I giorni della sposa
di Kaoru Mori, 6 volumi in corso (ma in Italia ne sono stati pubblicati di meno)

Anche qui la trama si può dire. Ambientato nel XIX secolo in Asia Centrale, narra di Amina, la protagonista, che sposa Karluk, di diversi anni più giovane di lei. Stop. Fine. A 'sto punto voi dite: e che cazzo di storia è? E infatti la storia sticazzi. Kaoru Mori è una maestra. La bellezza della serie è che ti immerge capo e spalle nella via della seta e nella quotidianità dei suoi villaggi. Anche qui vale il discorso fatto per My Girl: la narrazione è di volta in volta portata avanti dai piccoli eventi, dai non detti, dai gesti accennati. Se My Girl era una serie delicata, questa è una serie raffinata. Raffinatezza a palate, classe come se piovesse e tanta bellezza. E questa è una delle poche, pochissime serie a fumetti nelle quali mi sono fermato e, prima di andare avanti a leggere, ho passato bei minuti a guardare i disegni incredibili della Mori. Maestosi, devastanti, iper-realistici (magari non nei volti, ma d'altra parte sono giapponesi, mica sono Alex Ross), iper-dettagliati, iper-belli. Su youtube c'è questa playlist che mostra la realizzazione di una tavola della Mori, ed è, oltre che ipnotica, stordente. E anche vederla fare degli schizzi delle sue protagoniste in quattrequattrotto solo col pennarello mi ha quasi provocato una mezza sindrome di Stendhal. Voglio dire, cercate "otoyomegatari" (il nome originale del fumetto) su Google immagini e poi venitemi a dire.


Fullmetal Alchemist
di Hiromu Arakawa, 27 volumi

Eh, oh, lo so che non avrei dovuto mettere nessuna serie famosissima, quale questa è. In più, in teoria, è anche uno shonen, genere che io, eufemizziamo, non apprezzo particolarmente. Il fatto è che, lasciando da parte il fattore alchimia, che mi attrae il giusto come punto di partenza, è una storia con una complessità che in uno shonen (e non solo) non avevo mai visto. Uno si aspetta una serie fatta di saghe, come Dragon Ball e One Piece, e invece quella è l'Arakawa che ti fa credere quello che vuole lei. Una maestria nella narrazione che, obiettivamente, ho ritrovato solo nel miglior Urasawa. Seriamente dico, leggetelo. Vogliatevi bene, una volta ogni tanto, in questa vita bellissima che abbiamo.

Ok, ho finito.
Anzi, dai, ne aggiungo altri 5 che sono stati in ballottaggio fino alla fine ma che sono contento di non aver messo.

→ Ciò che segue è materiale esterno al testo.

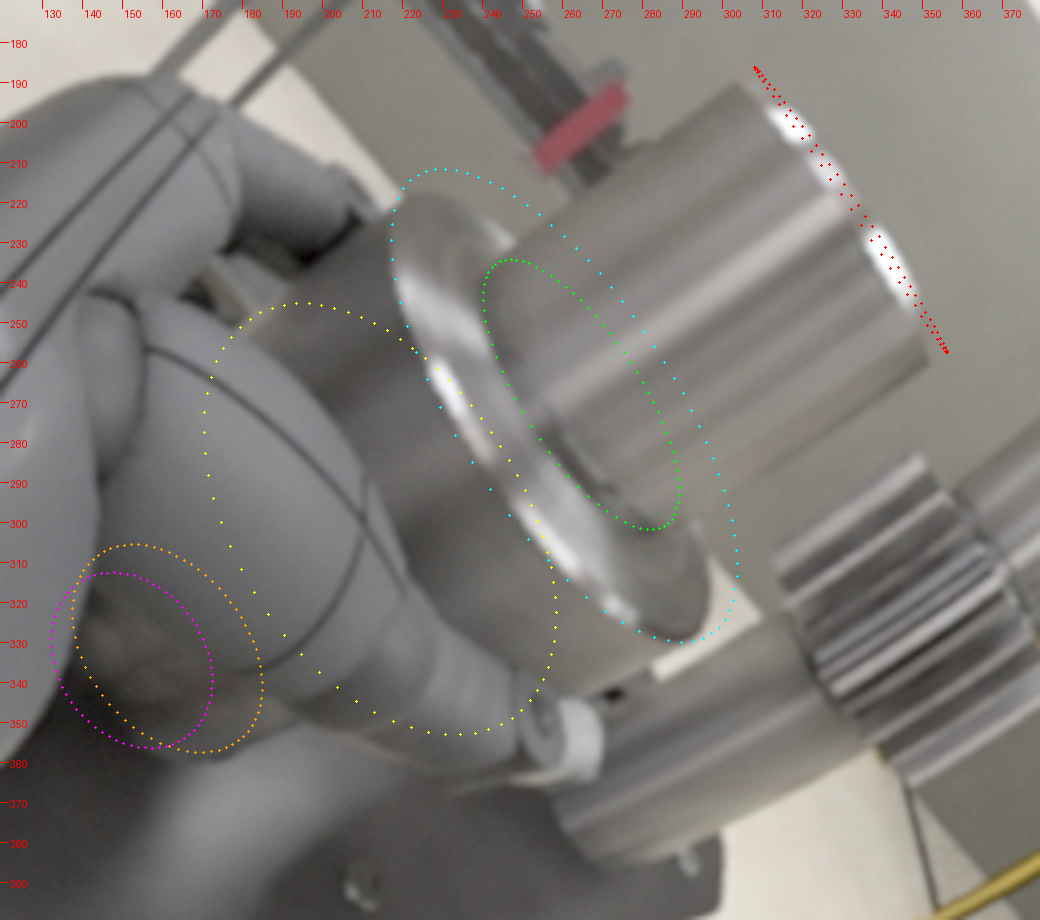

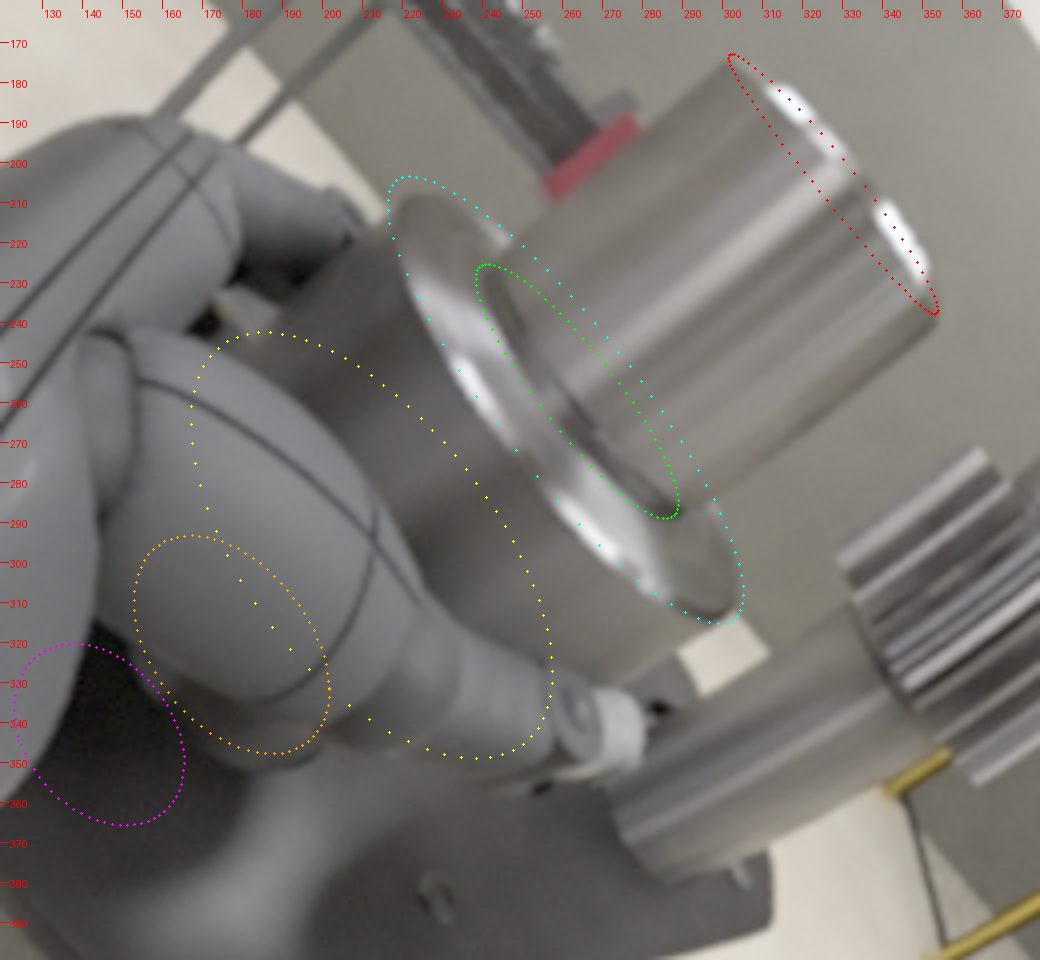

Worst, di Hiroshi Takahashi, 33 volumi: altro shonen, ma questo è diverso dai vari Bleach, Soul Eater e cazzemmazzi del genere. Questo è un fumetto di mazzate, nel vero senso della parola. Un fumetto di gente che, per vari motivi, si prende a cazzotti selvaggiamente, e non ci sono fagioli di Balzar, c'è l'ospedale, ci sono i punti di sutura, c'è un bel po' di realtà. È incredibilmente appassionante e ha, credo, visto da qui, molte cose in comune con quella che forse è la malavita organizzata giapponese (non lo so, ipotesi di pura speculazione). Non vi staccate, io l'ho letto in boh, 3 giorni, forse.
Clover, delle Clamp, 4 volumi: parlare della trama di Clover sarebbe inutile come un segnale di senso unico in un vicolo cieco. Clover lo leggi, e lo ami, solo per il disegno, la composizione delle tavole, l'incomprensibilità della trama (tant'è che è un fumetto interrotto al 4° volume, non concluso al 4° volume), lo spazio bianco, il sospeso. Clover è stupendo, se non si ha la pretesa di una trama solida. O di una trama.
Gon, di Masashi Tanaka, 7 volumi: sì sì, è proprio quel Gon. E la serie a fumetti è l'epitome dell fumetto di culto: fa morire dalle risate e non c'è una vignetta. Non si parla. Grazie al cazzo, il protagonista è una specie di dinosauro in mezzo solo ad altri animali. Davvero, si ride tantissimo e un volume lo si legge in un quarto d'ora scarso. Fenomenale.
Love Hina, di Ken Akamatsu, 14 volumi: avete presente quei cartoni/fumetti giapponesi in cui ci sono due che si piacciono, che si metterebbero anche insieme, però sono timidissimi e finiscono sempre per darsi gran cazzotti col maschio che puntualmente vola via per via di un pugno che gli fa uscire fontanelle di sangue dal naso? Ma sì, dai, quei cartoni in cui, cazzo, lui ha la capacità di entrare a chiedere una cosa a lei giusto nel momento in cui lei si sta cambiando? Ma sì che ce li avete presente, tutti ne abbiamo visto almeno uno! Bene, Love Hina è il migliore. Incontrastato.
La stirpe della sirena, di Satoshi Kon, 1 volume: ora, uno con una minima onestà intellettuale direbbe che questo è per ricordare quel grand'uomo di Satoshi Kon, morto super-prematuramente e ingiustamente. Ma non è solo per quello che ho messo questo volume qui (come se contasse qualcosa veramente). Questo volume è grandioso. Ha classe da vendere, e da Kon non ti aspetti nulla di meno. Ha sentimento, e da Kon non ti aspetti nulla di meno. Ha ritmo, e da Kon non ti aspetti nulla di meno. Non ci sono piani di realtà alternativi, e da Kon non te l'aspetti. È altruista. È ambientalista. È splendido.

venerdì 23 maggio 2014

Comunque, un luglio così non so se vorrei passarlo

È successo anche quest'anno. Già l'anno scorso non c'è stato nessun cazzo di concerto tutto l'anno e poi arriva luglio e c'è IL MONDO. Quindi, siccome dovrei studiare ma il cervello non mi connette più, ho deciso di condividere questa non-connessione con tutti voi. Vi voglio male.
Comunque, se avessi soldi, il mio mese di luglio-e-simili sarebbe il seguente. Guida al luglio ideale di Edo (notate che all'inizio parto tutto precisino coi trasporti, per poi rendermi conto che tanto non sarei mai stato in grado e non cercare neanche di correggere il tiro, proprio "fuck it").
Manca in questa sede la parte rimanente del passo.